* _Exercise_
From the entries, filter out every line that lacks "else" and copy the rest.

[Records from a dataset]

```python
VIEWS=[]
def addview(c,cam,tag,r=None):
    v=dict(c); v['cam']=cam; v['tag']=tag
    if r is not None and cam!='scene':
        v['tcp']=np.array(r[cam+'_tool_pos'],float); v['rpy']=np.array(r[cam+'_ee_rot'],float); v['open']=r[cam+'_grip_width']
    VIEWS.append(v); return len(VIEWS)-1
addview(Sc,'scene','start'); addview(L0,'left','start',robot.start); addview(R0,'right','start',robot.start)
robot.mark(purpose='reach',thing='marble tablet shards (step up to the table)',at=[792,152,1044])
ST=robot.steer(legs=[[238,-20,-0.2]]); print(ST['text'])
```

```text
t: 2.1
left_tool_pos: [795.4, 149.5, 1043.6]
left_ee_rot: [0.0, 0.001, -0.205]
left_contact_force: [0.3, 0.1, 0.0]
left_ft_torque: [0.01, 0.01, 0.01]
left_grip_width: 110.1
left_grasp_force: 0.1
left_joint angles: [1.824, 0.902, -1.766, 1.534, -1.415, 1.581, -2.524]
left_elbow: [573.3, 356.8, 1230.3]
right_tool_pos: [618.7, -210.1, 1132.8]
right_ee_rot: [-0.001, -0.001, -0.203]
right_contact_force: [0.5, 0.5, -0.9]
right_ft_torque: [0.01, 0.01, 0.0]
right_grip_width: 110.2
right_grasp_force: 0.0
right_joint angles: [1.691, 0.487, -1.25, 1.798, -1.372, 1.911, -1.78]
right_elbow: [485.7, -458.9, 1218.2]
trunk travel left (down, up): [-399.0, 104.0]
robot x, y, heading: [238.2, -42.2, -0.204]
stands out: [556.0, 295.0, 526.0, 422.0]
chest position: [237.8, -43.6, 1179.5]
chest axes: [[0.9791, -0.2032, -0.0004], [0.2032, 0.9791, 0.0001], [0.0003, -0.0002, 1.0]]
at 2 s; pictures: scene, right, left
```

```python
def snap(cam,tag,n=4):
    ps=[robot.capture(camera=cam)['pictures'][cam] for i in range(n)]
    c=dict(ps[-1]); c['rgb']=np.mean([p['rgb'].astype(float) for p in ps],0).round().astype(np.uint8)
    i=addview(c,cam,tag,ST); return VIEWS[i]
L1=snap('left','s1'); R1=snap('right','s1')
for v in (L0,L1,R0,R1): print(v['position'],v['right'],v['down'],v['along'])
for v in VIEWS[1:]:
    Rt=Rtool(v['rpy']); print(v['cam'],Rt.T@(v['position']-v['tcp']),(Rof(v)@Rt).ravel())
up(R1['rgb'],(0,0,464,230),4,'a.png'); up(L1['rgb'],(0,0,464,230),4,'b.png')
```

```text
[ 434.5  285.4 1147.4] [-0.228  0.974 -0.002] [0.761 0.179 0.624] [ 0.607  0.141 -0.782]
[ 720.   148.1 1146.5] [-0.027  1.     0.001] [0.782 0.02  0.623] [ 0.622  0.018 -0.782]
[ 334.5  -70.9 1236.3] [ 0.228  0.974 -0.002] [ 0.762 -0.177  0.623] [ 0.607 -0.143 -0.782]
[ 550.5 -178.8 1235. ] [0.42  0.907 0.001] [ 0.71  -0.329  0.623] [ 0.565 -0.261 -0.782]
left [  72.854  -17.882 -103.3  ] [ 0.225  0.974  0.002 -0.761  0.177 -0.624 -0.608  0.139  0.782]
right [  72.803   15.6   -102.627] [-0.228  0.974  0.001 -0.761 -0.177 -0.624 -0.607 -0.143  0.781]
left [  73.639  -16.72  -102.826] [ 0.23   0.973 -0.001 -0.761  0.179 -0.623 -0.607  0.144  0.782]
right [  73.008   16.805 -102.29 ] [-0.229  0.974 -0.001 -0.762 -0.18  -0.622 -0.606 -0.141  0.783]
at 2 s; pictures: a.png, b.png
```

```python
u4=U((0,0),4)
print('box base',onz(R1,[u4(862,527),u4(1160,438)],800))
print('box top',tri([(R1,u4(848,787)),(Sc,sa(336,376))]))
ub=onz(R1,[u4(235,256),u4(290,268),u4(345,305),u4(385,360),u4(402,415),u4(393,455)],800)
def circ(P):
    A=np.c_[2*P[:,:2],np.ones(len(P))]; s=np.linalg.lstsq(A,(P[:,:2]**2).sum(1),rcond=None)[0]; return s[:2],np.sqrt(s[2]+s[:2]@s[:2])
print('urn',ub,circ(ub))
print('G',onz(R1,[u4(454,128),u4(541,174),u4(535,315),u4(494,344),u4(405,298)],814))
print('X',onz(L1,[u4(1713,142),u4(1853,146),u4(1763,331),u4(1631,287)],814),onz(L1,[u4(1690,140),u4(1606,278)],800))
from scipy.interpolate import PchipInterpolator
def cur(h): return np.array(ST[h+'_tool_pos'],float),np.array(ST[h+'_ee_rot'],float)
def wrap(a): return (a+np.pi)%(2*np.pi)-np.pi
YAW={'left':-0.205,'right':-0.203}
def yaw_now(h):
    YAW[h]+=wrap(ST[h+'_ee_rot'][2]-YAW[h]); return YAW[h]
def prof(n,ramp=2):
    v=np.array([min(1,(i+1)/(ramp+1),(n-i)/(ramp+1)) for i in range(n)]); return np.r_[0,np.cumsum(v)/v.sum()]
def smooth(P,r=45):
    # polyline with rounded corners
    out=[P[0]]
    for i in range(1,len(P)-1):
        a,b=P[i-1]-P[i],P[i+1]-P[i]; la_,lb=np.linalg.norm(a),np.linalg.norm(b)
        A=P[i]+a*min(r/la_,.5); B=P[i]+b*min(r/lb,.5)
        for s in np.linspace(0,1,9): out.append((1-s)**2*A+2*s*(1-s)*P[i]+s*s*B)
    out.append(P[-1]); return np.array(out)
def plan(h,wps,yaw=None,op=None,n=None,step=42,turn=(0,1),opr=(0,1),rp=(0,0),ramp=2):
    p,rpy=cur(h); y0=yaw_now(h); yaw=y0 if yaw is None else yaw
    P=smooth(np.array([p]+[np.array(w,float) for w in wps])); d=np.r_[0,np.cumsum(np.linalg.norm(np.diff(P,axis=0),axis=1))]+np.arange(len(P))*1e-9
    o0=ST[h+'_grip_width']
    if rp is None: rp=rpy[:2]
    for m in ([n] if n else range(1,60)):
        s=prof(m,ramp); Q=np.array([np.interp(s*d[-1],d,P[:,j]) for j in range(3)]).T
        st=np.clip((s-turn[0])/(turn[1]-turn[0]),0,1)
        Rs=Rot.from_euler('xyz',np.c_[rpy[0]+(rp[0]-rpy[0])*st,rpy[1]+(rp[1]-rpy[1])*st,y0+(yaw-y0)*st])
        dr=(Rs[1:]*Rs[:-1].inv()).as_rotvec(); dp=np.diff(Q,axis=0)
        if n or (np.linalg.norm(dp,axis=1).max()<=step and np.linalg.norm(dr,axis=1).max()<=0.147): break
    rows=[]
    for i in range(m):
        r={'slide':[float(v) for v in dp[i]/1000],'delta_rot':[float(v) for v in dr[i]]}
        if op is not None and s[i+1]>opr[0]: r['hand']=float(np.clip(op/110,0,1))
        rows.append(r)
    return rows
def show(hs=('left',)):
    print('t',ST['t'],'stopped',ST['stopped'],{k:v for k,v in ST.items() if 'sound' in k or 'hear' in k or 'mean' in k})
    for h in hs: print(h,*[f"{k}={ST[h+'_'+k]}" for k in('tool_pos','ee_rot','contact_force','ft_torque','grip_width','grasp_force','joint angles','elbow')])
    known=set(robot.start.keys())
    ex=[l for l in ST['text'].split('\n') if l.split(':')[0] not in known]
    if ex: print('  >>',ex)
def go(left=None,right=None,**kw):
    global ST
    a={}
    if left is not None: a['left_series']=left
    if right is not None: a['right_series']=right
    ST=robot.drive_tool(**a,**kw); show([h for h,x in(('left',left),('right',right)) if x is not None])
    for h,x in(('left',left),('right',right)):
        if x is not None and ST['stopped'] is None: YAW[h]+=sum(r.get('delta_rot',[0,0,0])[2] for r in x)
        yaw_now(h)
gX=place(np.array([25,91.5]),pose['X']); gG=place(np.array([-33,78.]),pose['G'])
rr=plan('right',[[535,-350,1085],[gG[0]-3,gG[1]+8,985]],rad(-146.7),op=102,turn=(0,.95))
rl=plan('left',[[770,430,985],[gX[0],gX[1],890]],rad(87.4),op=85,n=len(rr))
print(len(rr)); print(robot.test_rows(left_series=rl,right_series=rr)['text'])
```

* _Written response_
    p,rpy=cur(h); y0=yaw_now(h); yaw=y0 if yaw is None else yaw
    for m in ([n] if n else range(1,60)):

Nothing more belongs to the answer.